Mascoutensi's eastern area near the Great Lakes is a curious place not just because of its melding of Old World & New World cultures, but because it's the only place other than small pockets of Nya Swerige where a non Indo-European language from Europe proliferated—Finnish. While the cities might be a plurality or even a slim majority Francophone, the inland regions are not. Mascoutensi is a Native province, so Algonquian and Siouan languages predominate, but the language of commerce and trade has been for well over two hundred years. The iron and copper mines brought immigrants from around the world to toil in them, making Native American landowners rich. The largest singular ethnic group to move Mascoutensi to enter the mining industry was the Finns. Plenty of Kerno-speakers from Kemr and Gaeilg-speakers from Cambrian-occupied Ireland, Germans, and smaller amounts of Italians, English, and even some Lebanese found work in this sector as well. English won out amongst the immigrant groups who came to the province over French because their jobs in the mining industry were tied to English-speaking industrial areas like Chicago. Only the Kerno speakers of Dûnein/Dumnonia, as fellow Romance-speakers, and the Lebanese, who've had interactions with the French on and off since the First Crusade, opted to learn French over English.

The Finnish language has touched just about every language spoken in the province save for the Francien spoken by the Hautpaysois who resented economic competition from the waves of immigrants in the late 19th to mid 20th Centuries. The Finns above all European groups save for the French again were the most willing and even eager to integrate into the Algonquian-speaking populace. Intermarriage between the indigenous and newcomer Finns became a phenomenon almost immediately. The Finnish-speakers had no natural advantage to learning an Indo-European language like English or French, so they more often than not learned Ojibwa/Ojibwe first before English. English was reserved for those whose positions at their mining companies required them to interact with middlemen trying to get the iron and copper ore to refineries in Ouisconsin, Ontario, or Utawia.

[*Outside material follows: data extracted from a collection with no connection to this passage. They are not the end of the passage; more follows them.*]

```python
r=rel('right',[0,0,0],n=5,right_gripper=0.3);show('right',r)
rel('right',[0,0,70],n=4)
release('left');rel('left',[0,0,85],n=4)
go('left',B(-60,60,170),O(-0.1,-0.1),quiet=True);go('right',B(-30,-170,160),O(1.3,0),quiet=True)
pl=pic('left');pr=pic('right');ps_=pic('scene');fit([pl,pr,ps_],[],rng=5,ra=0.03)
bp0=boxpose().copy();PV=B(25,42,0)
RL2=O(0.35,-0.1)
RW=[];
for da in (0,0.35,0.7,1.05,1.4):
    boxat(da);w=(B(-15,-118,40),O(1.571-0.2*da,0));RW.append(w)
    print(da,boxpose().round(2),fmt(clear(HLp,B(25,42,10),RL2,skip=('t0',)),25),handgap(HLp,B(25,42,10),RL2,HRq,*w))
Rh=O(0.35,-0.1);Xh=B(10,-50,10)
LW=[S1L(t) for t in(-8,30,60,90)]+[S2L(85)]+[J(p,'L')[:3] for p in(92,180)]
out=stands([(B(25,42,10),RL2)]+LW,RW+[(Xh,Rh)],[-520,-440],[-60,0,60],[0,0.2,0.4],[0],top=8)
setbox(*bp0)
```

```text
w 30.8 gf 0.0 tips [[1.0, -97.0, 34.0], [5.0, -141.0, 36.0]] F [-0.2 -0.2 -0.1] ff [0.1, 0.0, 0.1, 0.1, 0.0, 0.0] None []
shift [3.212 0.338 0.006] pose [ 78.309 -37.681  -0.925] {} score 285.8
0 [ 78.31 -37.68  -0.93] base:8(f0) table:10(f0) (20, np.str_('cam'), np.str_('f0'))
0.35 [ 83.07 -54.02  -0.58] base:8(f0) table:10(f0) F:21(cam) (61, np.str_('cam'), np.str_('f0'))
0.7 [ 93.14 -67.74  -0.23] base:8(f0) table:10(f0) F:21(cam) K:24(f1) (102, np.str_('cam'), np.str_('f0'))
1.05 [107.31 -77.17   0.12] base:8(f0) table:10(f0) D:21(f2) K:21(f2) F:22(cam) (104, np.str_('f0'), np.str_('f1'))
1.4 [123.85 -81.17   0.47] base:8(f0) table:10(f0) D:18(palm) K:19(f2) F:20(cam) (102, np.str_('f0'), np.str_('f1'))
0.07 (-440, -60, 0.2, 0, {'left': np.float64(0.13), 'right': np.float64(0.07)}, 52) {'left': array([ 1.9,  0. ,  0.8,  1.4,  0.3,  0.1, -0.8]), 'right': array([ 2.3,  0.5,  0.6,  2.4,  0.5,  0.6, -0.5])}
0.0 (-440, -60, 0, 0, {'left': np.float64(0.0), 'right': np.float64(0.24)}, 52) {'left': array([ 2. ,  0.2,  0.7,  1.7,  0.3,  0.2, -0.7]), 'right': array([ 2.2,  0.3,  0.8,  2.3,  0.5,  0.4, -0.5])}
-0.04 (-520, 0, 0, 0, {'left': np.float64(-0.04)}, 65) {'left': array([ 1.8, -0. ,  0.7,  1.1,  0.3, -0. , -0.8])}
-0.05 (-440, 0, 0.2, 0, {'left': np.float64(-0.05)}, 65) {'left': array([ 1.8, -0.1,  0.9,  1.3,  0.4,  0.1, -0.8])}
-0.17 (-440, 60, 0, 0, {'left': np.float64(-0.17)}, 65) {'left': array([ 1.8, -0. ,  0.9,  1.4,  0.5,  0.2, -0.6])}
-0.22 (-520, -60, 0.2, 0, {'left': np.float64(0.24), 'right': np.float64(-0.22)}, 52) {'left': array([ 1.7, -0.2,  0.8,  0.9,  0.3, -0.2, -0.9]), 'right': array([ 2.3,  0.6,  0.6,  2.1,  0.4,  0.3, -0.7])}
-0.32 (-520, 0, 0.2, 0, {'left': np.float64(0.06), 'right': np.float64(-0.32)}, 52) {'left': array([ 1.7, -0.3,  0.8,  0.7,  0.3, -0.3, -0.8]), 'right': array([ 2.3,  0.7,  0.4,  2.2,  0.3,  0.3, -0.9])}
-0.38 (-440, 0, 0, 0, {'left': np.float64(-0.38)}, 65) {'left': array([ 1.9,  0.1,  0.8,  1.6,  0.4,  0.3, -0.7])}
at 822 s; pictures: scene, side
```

Up to a quarter of the population claims at least one Finnish ancestor in the eastern third of the province. Every aspect of the Ojibwa spoken in this part of Mascoutensi has been permanently altered by Finnish: syntax, loanwords, grammar, even the orthography of the language in the Latin alphabet. Assimilation cut both ways. In these ethnically-mixed families, sometimes the Native spouses learned Finnish and their children grew up speaking on that language (rare, but not undocumented). English too did not come out untouched. The speech of the rural people who bothered to learn English of area is nearly unintelligible to the rest of the NAL, although it stops short of being classified as a new language. The Gaeilg (more numerous) and Kerno (much less numerous) spoken here have taken in plenty of loanwords from Finnish, the German speakers either assimilated into the Finnish core as both groups by and large shared the Lutheran faith or switched to speaking English since Germans were one group that didn't go solely into mining. It's not impossible to find German speakers in the province, nor is it difficult in any NALian province, really.